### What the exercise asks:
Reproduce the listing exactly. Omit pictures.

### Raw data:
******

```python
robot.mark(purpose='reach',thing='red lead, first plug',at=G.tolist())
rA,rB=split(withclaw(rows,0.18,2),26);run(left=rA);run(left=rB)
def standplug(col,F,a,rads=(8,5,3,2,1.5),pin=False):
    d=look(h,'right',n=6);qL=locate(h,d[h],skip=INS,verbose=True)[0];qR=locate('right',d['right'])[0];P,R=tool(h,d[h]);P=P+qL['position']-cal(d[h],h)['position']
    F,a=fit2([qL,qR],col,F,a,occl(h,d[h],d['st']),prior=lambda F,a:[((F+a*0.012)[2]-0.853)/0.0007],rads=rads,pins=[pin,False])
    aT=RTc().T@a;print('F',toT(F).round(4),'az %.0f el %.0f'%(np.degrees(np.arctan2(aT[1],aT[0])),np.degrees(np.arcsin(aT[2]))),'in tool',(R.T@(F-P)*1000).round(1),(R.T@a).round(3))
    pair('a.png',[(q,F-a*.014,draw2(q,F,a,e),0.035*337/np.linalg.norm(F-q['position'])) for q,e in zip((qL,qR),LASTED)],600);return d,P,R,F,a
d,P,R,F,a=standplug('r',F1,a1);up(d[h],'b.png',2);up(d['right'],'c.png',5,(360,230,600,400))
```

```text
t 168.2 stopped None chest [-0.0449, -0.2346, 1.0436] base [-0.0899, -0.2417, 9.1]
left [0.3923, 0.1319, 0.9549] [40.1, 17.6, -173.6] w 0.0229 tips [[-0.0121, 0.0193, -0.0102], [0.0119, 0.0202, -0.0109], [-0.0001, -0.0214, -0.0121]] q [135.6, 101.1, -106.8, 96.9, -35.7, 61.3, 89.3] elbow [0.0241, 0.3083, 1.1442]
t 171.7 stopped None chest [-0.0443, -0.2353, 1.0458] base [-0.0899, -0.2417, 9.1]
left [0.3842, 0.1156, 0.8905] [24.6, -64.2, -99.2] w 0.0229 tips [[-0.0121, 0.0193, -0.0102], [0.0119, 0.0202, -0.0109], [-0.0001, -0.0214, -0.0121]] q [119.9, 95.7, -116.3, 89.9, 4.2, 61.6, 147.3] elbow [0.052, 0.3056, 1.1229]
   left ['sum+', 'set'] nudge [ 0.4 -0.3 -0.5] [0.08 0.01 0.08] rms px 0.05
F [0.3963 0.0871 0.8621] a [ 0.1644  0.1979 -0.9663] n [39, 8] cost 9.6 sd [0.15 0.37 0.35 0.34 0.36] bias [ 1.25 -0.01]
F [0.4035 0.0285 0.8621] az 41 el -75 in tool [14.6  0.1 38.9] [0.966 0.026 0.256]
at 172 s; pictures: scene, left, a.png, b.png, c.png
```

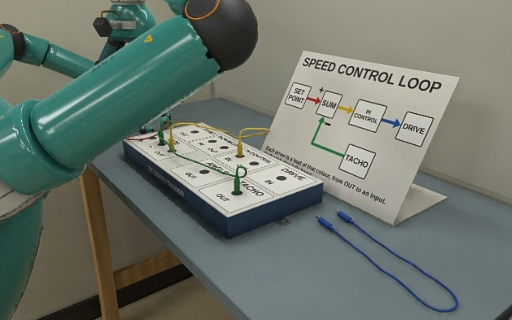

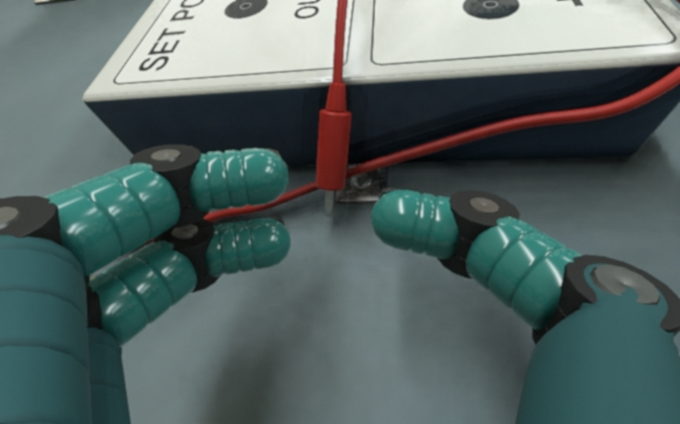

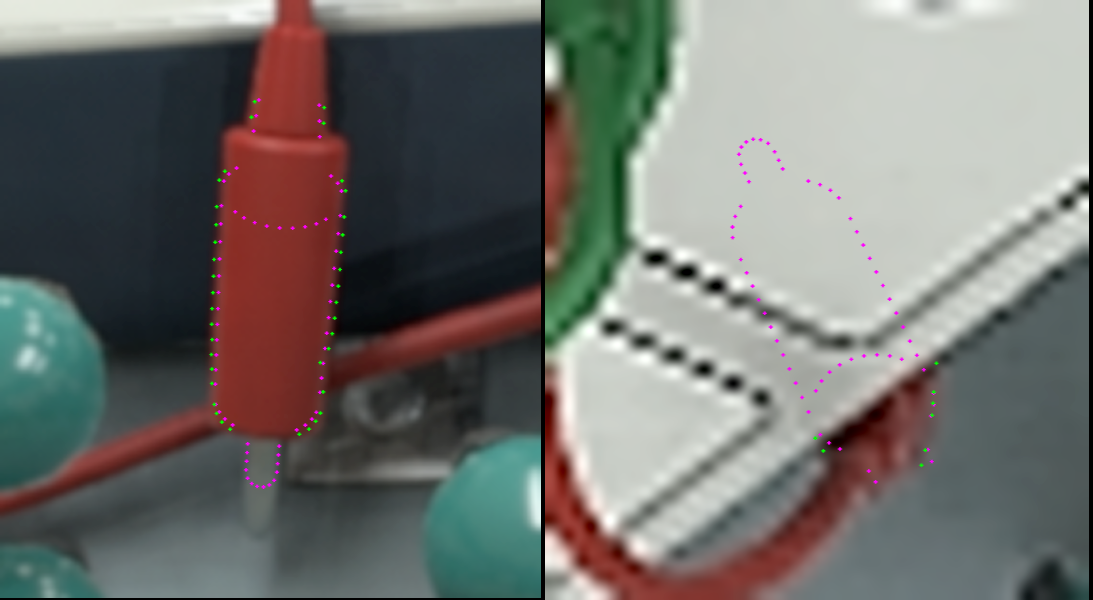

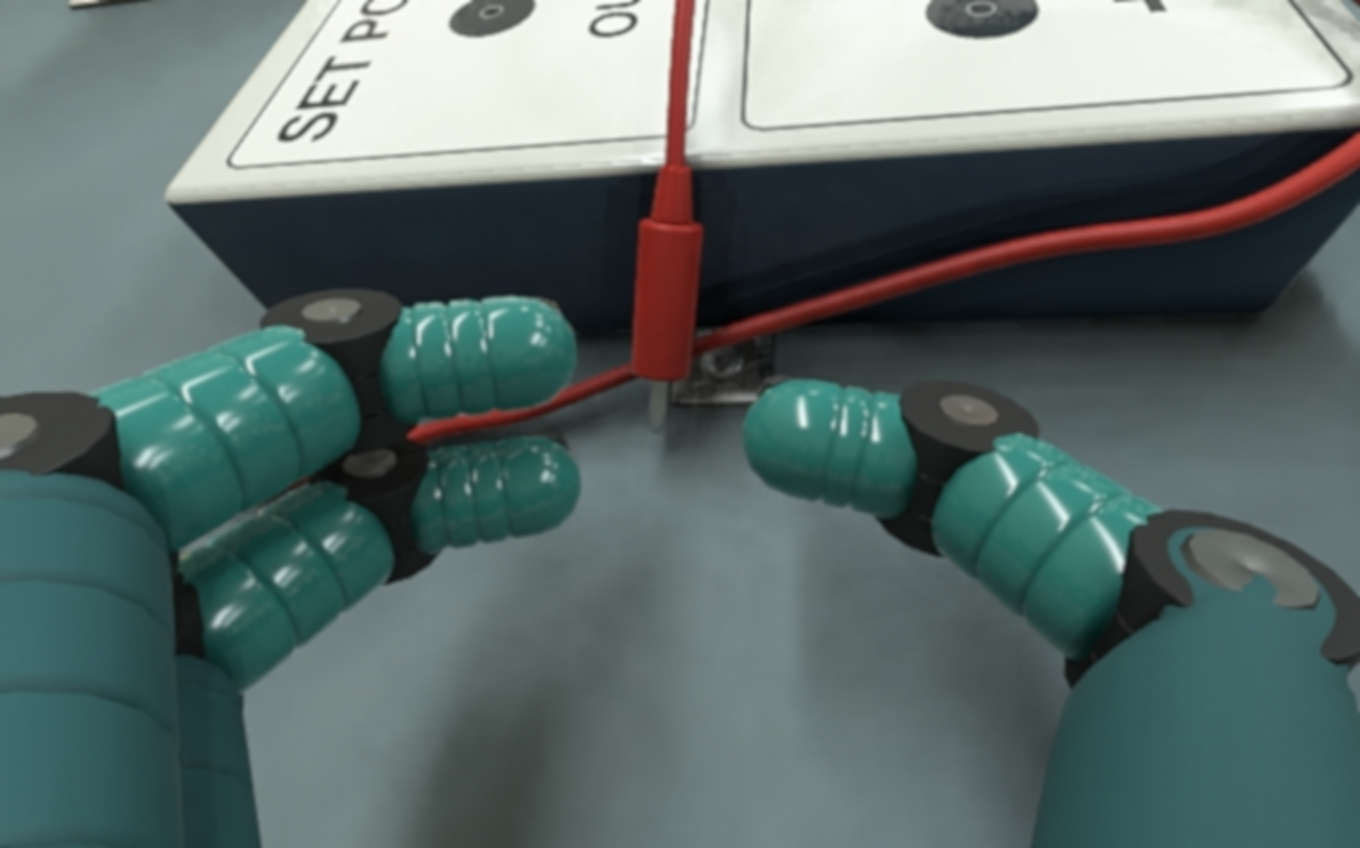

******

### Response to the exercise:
```python
robot.mark(purpose='reach',thing='red lead, first plug',at=G.tolist())
rA,rB=split(withclaw(rows,0.18,2),26);run(left=rA);run(left=rB)
def standplug(col,F,a,rads=(8,5,3,2,1.5),pin=False):
    d=look(h,'right',n=6);qL=locate(h,d[h],skip=INS,verbose=True)[0];qR=locate('right',d['right'])[0];P,R=tool(h,d[h]);P=P+qL['position']-cal(d[h],h)['position']
    F,a=fit2([qL,qR],col,F,a,occl(h,d[h],d['st']),prior=lambda F,a:[((F+a*0.012)[2]-0.853)/0.0007],rads=rads,pins=[pin,False])
    aT=RTc().T@a;print('F',toT(F).round(4),'az %.0f el %.0f'%(np.degrees(np.arctan2(aT[1],aT[0])),np.degrees(np.arcsin(aT[2]))),'in tool',(R.T@(F-P)*1000).round(1),(R.T@a).round(3))
    pair('a.png',[(q,F-a*.014,draw2(q,F,a,e),0.035*337/np.linalg.norm(F-q['position'])) for q,e in zip((qL,qR),LASTED)],600);return d,P,R,F,a
d,P,R,F,a=standplug('r',F1,a1);up(d[h],'b.png',2);up(d['right'],'c.png',5,(360,230,600,400))
```

```text
t 168.2 stopped None chest [-0.0449, -0.2346, 1.0436] base [-0.0899, -0.2417, 9.1]
left [0.3923, 0.1319, 0.9549] [40.1, 17.6, -173.6] w 0.0229 tips [[-0.0121, 0.0193, -0.0102], [0.0119, 0.0202, -0.0109], [-0.0001, -0.0214, -0.0121]] q [135.6, 101.1, -106.8, 96.9, -35.7, 61.3, 89.3] elbow [0.0241, 0.3083, 1.1442]
t 171.7 stopped None chest [-0.0443, -0.2353, 1.0458] base [-0.0899, -0.2417, 9.1]
left [0.3842, 0.1156, 0.8905] [24.6, -64.2, -99.2] w 0.0229 tips [[-0.0121, 0.0193, -0.0102], [0.0119, 0.0202, -0.0109], [-0.0001, -0.0214, -0.0121]] q [119.9, 95.7, -116.3, 89.9, 4.2, 61.6, 147.3] elbow [0.052, 0.3056, 1.1229]
   left ['sum+', 'set'] nudge [ 0.4 -0.3 -0.5] [0.08 0.01 0.08] rms px 0.05
F [0.3963 0.0871 0.8621] a [ 0.1644  0.1979 -0.9663] n [39, 8] cost 9.6 sd [0.15 0.37 0.35 0.34 0.36] bias [ 1.25 -0.01]
F [0.4035 0.0285 0.8621] az 41 el -75 in tool [14.6  0.1 38.9] [0.966 0.026 0.256]
at 172 s; pictures: scene, left, a.png, b.png, c.png
```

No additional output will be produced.